The state has painted itself into a corner, and it's quickly getting crowded.
The corner is the result of Assembly Bill 555, the legislation intended to help fill teaching positions by enabling retirees to come back to work and continue to collect their pensions.
This was a fine and worthwhile idea, although it seems so far few in the teaching field have taken advantage of the law.
Who did take advantage of it, as we well know, were upper-level management at the Department of Motor Vehicles and Public Safety. The Board of Examiners - governor, secretary of state and attorney general - allowed "critical shortages" to be declared without going through the process to actually determine if there were people who could fill those jobs.
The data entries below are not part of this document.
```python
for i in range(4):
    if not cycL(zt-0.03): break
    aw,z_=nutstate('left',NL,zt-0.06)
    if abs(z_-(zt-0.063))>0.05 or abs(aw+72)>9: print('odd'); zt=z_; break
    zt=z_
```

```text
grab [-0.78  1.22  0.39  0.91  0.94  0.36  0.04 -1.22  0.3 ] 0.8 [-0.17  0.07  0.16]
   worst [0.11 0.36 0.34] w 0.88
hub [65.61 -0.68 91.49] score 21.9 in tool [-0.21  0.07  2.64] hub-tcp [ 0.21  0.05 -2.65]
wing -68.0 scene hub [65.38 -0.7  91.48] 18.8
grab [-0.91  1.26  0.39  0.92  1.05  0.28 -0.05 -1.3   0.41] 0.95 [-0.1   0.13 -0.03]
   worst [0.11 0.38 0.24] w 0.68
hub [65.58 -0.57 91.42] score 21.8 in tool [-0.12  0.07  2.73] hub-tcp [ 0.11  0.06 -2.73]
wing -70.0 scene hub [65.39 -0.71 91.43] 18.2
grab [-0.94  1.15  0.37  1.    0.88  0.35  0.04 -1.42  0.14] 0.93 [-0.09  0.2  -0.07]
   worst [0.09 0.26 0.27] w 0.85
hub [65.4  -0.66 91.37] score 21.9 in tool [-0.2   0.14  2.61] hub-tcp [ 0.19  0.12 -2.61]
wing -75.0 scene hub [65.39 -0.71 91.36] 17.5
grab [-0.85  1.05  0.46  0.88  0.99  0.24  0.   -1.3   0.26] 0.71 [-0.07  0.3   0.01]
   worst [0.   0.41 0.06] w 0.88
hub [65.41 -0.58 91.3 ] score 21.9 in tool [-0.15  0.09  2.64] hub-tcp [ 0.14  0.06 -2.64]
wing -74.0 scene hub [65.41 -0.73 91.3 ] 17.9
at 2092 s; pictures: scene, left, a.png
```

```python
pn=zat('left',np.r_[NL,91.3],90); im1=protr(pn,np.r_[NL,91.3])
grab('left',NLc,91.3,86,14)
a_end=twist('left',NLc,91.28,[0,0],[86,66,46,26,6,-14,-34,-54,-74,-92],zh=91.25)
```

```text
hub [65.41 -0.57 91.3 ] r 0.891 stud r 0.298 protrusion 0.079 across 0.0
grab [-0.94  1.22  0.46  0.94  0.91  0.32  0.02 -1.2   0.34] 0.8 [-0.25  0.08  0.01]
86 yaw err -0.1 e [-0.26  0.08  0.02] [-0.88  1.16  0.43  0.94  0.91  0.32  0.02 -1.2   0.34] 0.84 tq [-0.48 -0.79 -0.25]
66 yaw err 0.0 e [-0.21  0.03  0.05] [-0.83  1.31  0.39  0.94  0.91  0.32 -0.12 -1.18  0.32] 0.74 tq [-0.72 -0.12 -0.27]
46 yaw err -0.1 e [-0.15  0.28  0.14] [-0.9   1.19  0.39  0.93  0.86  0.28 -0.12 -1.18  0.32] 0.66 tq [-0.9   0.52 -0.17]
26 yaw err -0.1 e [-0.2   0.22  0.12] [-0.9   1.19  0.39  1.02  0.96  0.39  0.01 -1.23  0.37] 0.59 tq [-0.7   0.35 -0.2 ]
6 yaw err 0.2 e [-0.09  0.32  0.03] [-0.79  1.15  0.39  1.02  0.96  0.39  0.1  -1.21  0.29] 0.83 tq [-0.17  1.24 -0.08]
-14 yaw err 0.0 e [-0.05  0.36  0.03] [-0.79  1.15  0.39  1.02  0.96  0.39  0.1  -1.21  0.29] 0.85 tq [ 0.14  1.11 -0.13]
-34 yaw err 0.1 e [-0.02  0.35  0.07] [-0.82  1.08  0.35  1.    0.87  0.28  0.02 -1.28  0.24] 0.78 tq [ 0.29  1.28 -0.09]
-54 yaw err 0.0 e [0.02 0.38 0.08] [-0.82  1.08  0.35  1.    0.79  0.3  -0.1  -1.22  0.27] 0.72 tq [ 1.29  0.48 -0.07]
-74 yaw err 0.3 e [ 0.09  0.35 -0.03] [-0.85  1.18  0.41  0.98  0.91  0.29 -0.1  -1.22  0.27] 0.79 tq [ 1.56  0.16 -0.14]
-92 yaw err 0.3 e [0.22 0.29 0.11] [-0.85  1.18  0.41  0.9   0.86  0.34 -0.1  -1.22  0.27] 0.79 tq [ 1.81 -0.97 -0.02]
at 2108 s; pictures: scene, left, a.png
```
Now come Chief Deputy Budget Director Don Hataway and Chief Deputy Treasurer John Adkins, both of whom have reached retirement age and stand to receive $44,000 and $25,000, respectively, on top of their salaries by retiring and continuing to work.
First, let us note that both men are experts and have put in exemplary service for state government. No one is arguing with that.
Second, we should also point out that anyone in their position would be foolish not to take advantage of a situation in which they can get a significant boost in pay simply by continuing to work past retirement age.
The point, however, is the one we worred about when Dick Kirkland and the others were granted their increases. State officials painted themseles into such a tight corner they now have little recourse but to approve any such request that comes before them.
The parade into that corner has only just begun, we fear.